Una spaccatura, quella tra i sindacati, che riflette la complessità di un decreto che prova a cavalcare più lupi contemporaneamente: accontentare Confindustria (che ha ottenuto il legame tra bonus e applicazione dei propri contratti), arginare le spinte leghiste verso i sindacati minori come Ugl e Cisal, e presentarsi al Paese come la soluzione al lavoro povero.
Caporalato digitale, rider e la lunga scia degli emendamenti
Non solo salari, però. Il decreto legge si spinge anche a disciplinare per la prima volta in modo organico il fenomeno del “caporalato digitale”, quella piaga che vede manodopera reclutata illecitamente tramite app e gruppi social, spesso in agricoltura o nelle consegne a domicilio.

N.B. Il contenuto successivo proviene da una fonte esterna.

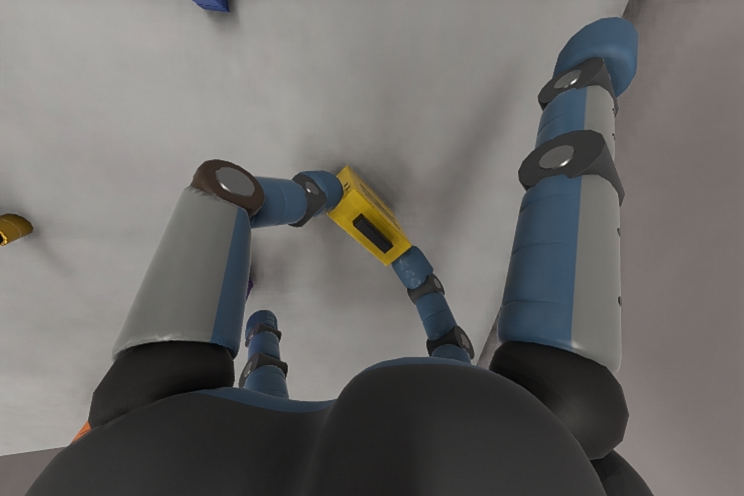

Per i rider, in particolare, viene introdotta una presunzione di subordinazione piuttosto forte: se gli algoritmi della piattaforma (o altri sistemi decisionali automatizzati) lasciano emergere fatti che indicano l’esistenza di poteri di direzione e controllo sul fattorino, il rapporto si presume di lavoro dipendente, salvo prova contraria da parte dell’azienda.
Un’arma, questa, che i legali dei lavoratori potranno usare in giudizio per contrastare le false partite Iva nel settore delle consegne, sebbene i critici facciano notare che l’onere della prova rimanga comunque difficile da assolvere per il singolo rider.
Nell’intricato valzer degli emendamenti approvati prima del voto di fiducia (il testo è passato da 19 a 30 articoli), spiccano poi le modifiche agli incentivi. Il governo ha confermato un maxi-pacchetto da quasi un miliardo per agevolare l’occupazione: si va dall’esonero totale per l’assunzione di donne svantaggiate (fino a 650 euro al mese per 24 mesi, cifra che sale a 800 nella Zes unica del Mezzogiorno) al bonus under 35 con massimali che toccano i 500 euro.
Tuttavia, l’accesso a tutti questi benefici è appunto condizionato all’applicazione del “salario giusto” come definito dal decreto: un meccanismo di leva fiscale che, secondo il governo, spingerà le aziende verso la contrattazione di qualità, ma che – secondo le opposizioni – rischia di escludere proprio i lavoratori più fragili, assunti da piccole realtà che faticano già a stare dietro ai costi. Il testo è ora al vaglio di Palazzo Madama, dove si preannuncia un’altra battaglia giuridica prima della scadenza del 29 giugno.